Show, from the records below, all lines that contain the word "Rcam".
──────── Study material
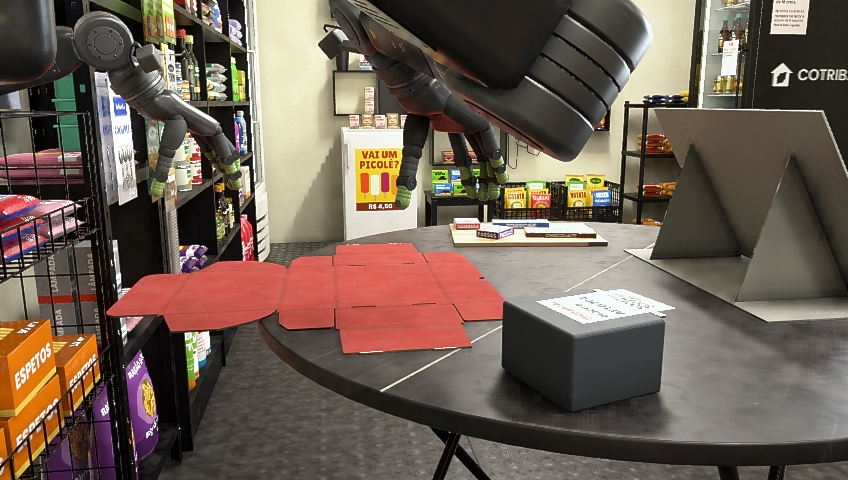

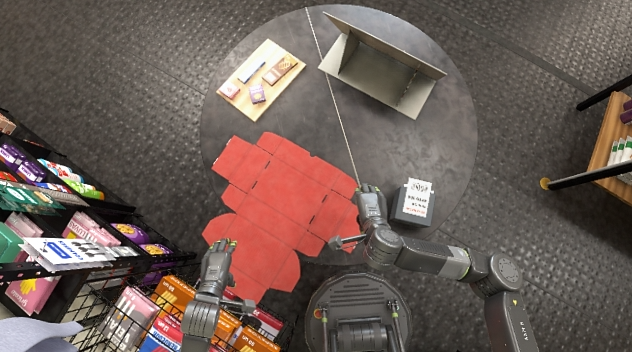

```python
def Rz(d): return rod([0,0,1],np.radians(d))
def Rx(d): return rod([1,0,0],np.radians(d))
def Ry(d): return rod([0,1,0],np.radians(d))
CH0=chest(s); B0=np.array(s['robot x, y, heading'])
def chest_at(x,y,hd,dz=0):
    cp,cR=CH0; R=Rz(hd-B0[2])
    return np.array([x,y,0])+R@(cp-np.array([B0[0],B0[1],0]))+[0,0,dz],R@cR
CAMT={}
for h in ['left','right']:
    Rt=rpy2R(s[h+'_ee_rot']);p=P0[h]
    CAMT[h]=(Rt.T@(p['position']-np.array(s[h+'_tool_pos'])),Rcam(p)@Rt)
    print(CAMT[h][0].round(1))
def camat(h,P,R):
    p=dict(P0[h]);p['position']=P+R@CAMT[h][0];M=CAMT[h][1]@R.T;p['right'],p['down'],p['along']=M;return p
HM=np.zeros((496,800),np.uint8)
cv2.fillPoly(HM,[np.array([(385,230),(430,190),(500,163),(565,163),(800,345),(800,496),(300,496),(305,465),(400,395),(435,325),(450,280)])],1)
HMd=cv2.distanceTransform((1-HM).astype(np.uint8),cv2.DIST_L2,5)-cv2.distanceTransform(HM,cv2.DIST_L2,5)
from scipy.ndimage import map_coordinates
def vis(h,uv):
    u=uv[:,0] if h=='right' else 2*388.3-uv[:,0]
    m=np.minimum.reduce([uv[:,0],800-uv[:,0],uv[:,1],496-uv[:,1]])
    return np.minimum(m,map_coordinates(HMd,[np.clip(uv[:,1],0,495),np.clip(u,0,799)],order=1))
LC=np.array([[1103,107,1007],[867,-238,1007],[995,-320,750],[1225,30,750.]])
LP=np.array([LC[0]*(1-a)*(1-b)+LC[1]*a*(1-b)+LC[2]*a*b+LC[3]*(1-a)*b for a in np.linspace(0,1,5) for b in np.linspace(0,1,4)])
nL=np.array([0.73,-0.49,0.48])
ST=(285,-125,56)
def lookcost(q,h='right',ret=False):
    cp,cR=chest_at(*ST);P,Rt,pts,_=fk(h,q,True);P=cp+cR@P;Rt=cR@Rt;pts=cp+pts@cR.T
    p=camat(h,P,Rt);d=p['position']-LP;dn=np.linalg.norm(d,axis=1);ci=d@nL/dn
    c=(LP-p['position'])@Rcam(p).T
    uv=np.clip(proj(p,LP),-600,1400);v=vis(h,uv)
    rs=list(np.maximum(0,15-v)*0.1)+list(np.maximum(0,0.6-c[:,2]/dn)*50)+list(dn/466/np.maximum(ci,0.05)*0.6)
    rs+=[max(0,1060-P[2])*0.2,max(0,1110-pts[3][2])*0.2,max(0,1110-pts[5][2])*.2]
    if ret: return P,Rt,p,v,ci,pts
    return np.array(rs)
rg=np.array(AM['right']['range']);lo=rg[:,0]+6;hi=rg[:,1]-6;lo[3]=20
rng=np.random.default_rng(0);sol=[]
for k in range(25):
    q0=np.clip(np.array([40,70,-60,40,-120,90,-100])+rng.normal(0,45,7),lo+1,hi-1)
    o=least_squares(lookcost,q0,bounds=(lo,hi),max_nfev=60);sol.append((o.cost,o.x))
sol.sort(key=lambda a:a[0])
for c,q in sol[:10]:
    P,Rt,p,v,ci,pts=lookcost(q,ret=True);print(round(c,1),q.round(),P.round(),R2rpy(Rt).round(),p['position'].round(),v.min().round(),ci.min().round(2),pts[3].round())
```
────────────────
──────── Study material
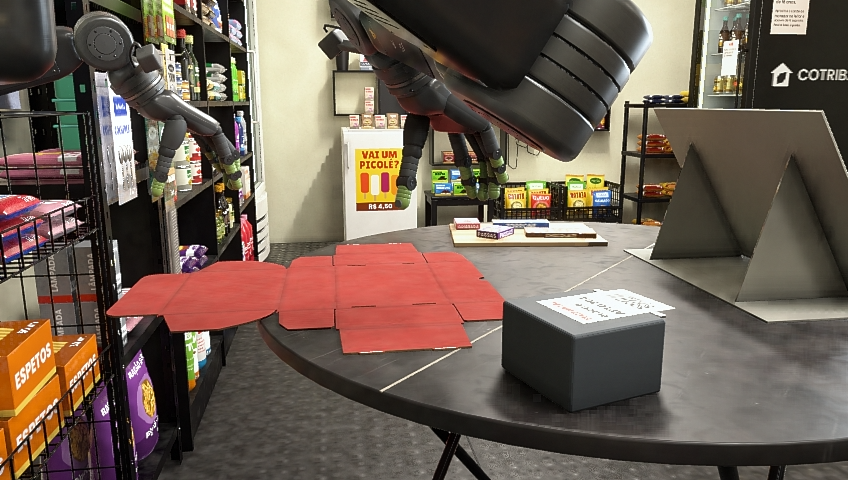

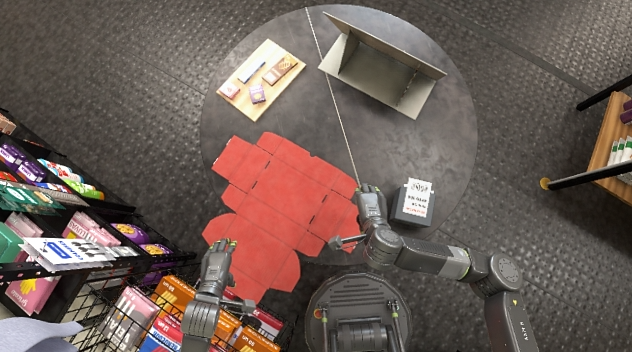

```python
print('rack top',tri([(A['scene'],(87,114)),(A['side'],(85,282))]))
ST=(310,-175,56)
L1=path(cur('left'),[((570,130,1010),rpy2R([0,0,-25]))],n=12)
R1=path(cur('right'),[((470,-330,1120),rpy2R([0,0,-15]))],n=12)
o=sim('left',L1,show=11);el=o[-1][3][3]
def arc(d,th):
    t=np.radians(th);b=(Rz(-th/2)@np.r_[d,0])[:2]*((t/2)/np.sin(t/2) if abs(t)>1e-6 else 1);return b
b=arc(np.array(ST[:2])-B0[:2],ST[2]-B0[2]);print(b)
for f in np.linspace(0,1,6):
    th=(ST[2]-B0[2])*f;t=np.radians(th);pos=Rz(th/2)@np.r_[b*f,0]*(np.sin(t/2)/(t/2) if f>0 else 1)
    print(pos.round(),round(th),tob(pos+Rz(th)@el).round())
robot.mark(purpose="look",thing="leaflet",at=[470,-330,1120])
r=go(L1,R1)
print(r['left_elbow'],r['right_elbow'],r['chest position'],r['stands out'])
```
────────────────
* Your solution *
    CAMT[h]=(Rt.T@(p['position']-np.array(s[h+'_tool_pos'])),Rcam(p)@Rt)
    c=(LP-p['position'])@Rcam(p).T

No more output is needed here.